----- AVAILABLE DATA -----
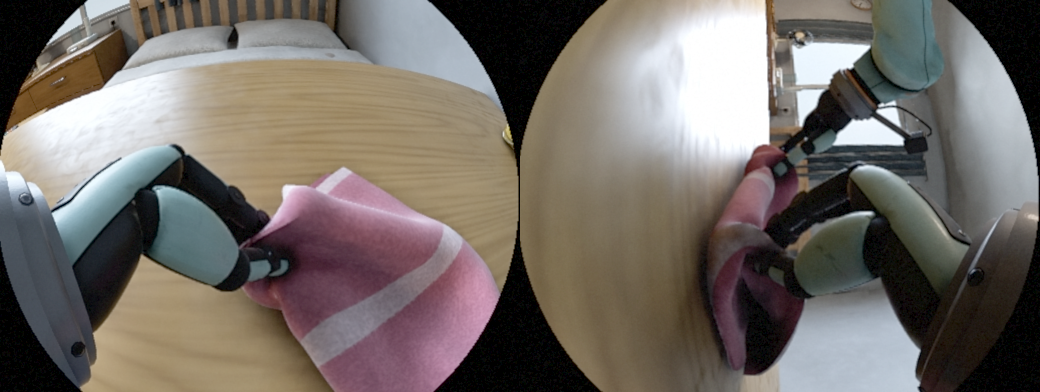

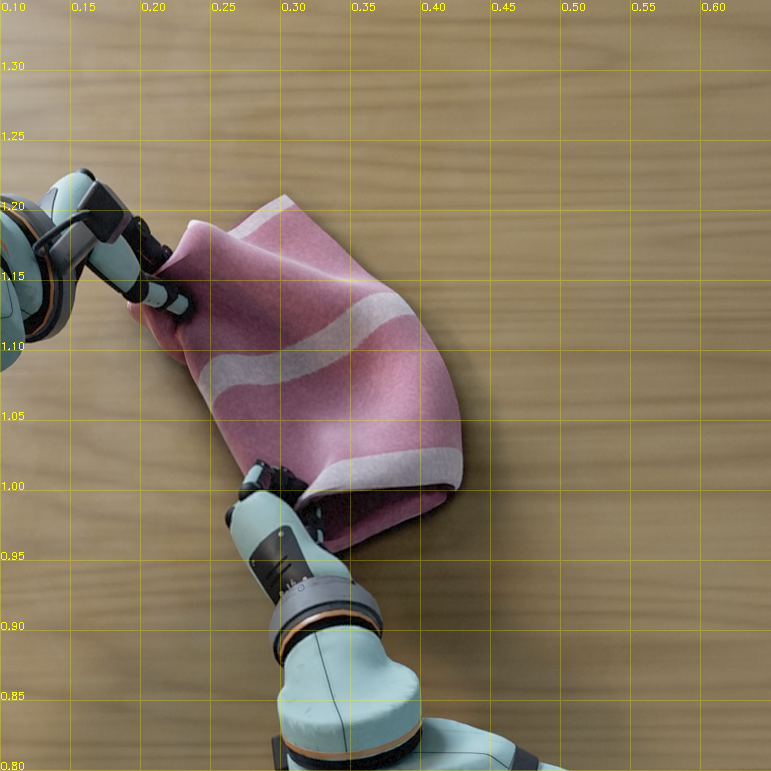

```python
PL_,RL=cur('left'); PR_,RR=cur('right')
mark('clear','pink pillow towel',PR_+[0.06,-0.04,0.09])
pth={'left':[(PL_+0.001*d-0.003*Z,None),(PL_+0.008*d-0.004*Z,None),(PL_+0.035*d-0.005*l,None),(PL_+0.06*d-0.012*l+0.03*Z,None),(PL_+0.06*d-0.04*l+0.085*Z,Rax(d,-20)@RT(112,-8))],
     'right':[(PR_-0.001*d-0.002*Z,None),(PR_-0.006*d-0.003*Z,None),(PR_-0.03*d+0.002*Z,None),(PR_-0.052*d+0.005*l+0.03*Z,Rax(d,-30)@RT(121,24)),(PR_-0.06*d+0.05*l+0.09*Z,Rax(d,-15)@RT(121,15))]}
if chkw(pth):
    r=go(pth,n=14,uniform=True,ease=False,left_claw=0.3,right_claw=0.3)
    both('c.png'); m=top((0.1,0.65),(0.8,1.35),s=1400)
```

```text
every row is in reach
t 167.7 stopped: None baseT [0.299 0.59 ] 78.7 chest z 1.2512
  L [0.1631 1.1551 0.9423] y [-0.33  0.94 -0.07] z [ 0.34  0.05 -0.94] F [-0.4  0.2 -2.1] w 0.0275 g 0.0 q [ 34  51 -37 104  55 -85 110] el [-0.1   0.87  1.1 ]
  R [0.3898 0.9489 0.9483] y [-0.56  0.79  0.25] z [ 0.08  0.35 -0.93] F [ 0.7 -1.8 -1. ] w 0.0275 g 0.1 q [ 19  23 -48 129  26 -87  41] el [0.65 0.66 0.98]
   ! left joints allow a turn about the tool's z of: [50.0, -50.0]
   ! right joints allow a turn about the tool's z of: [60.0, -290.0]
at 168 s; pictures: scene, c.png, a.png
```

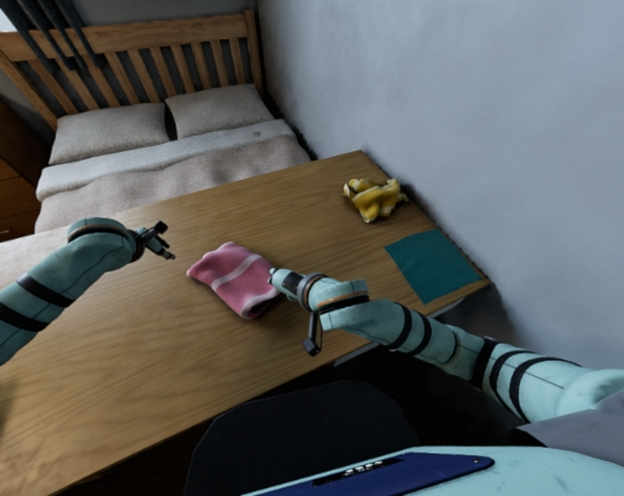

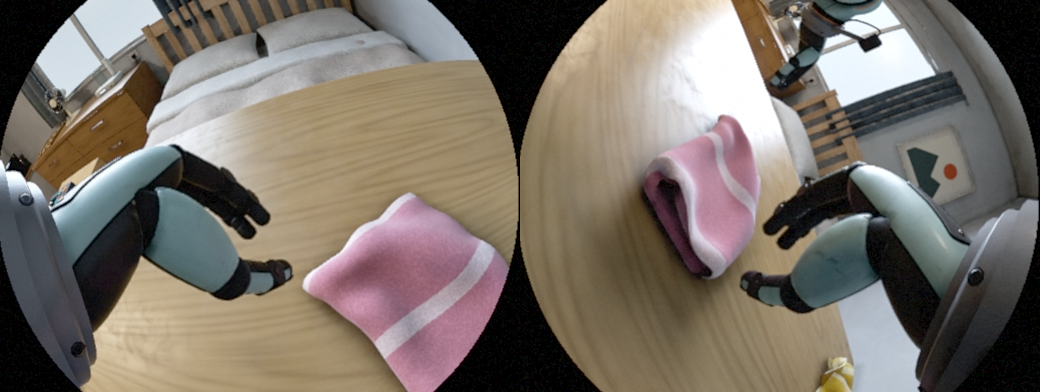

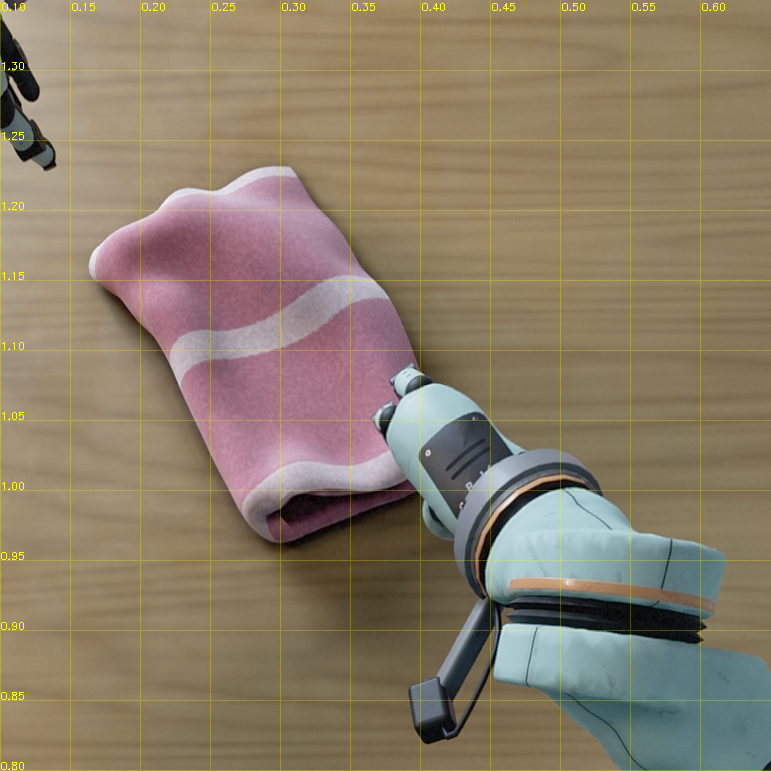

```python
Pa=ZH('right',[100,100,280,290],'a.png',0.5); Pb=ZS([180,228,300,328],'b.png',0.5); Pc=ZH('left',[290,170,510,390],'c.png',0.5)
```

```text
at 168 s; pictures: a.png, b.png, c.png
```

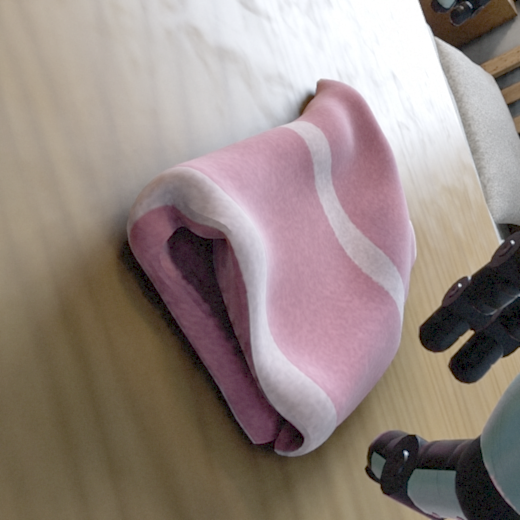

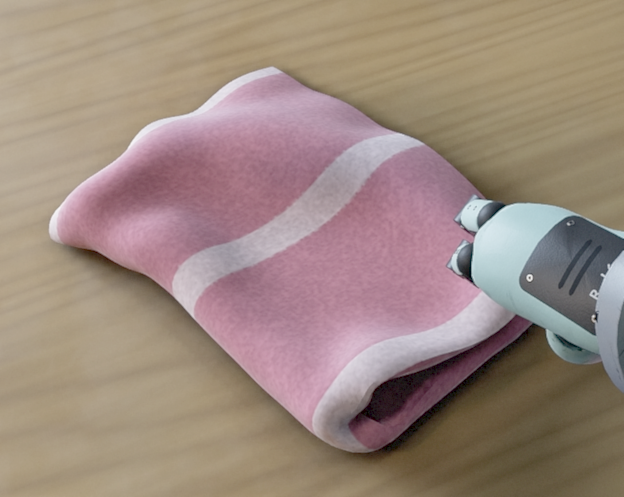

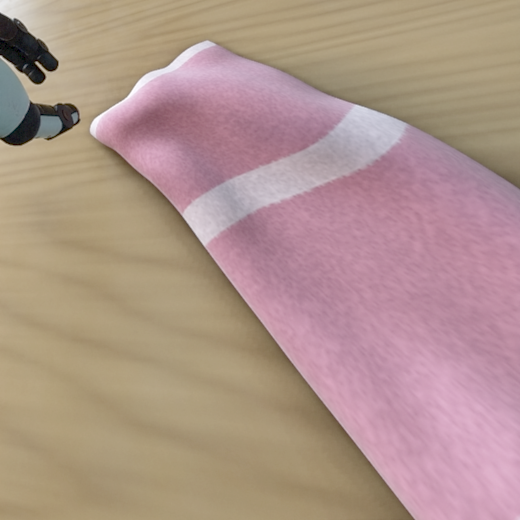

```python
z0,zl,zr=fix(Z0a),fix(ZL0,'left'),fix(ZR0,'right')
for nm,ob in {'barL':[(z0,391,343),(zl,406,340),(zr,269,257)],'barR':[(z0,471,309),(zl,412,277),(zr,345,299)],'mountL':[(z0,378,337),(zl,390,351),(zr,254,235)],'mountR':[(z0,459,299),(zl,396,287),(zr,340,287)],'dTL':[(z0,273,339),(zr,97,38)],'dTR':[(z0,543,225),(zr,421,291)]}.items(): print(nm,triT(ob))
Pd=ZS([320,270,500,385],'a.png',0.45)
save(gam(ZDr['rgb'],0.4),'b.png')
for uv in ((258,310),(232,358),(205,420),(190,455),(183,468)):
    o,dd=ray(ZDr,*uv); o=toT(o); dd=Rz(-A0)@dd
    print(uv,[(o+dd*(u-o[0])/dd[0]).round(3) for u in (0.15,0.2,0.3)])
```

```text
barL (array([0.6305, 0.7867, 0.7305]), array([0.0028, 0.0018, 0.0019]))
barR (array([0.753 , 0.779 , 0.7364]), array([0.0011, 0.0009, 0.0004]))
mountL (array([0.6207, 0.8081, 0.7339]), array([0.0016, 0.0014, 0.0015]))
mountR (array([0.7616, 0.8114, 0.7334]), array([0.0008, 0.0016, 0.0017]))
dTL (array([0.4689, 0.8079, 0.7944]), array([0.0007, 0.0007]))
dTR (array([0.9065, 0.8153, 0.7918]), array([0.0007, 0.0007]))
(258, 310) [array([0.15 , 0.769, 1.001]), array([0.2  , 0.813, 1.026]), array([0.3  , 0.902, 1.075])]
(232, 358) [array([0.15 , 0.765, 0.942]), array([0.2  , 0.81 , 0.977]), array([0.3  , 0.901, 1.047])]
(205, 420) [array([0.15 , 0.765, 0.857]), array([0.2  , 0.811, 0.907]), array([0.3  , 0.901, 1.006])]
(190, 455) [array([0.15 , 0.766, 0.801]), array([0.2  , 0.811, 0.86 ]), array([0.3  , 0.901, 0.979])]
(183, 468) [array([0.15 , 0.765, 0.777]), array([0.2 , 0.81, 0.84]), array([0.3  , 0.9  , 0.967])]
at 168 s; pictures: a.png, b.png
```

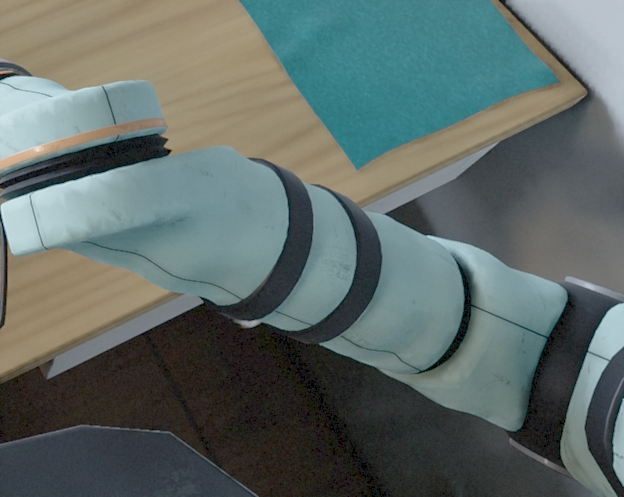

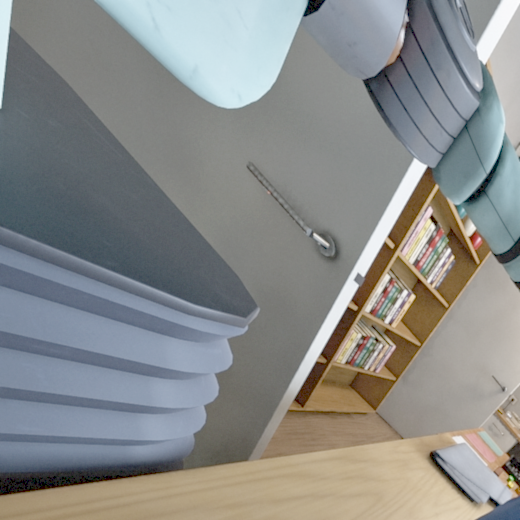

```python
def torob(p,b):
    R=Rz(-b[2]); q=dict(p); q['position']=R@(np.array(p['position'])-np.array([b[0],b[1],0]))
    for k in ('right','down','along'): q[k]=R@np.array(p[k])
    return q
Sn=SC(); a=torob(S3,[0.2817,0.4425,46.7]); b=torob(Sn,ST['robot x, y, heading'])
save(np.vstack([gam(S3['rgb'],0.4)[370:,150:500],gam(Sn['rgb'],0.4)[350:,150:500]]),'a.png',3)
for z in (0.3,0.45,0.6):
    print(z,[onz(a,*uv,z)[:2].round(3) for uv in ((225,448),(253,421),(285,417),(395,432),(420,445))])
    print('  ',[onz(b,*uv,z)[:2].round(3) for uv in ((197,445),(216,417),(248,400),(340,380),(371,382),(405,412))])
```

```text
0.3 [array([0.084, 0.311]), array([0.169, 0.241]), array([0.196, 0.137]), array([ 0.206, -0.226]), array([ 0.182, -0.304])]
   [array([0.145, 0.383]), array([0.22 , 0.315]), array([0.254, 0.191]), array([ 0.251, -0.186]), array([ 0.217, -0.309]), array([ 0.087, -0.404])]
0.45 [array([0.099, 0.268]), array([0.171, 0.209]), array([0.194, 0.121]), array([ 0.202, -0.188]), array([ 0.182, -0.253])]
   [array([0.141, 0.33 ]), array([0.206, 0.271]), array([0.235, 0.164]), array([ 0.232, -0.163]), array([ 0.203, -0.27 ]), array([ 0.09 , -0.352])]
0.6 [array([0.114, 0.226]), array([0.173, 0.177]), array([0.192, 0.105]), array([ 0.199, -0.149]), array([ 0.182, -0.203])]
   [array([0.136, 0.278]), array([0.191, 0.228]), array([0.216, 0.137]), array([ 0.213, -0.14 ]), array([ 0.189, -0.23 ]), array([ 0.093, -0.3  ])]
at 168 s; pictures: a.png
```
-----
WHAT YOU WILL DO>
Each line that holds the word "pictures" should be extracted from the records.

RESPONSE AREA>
at 168 s; pictures: scene, c.png, a.png
at 168 s; pictures: a.png, b.png, c.png
at 168 s; pictures: a.png, b.png
at 168 s; pictures: a.png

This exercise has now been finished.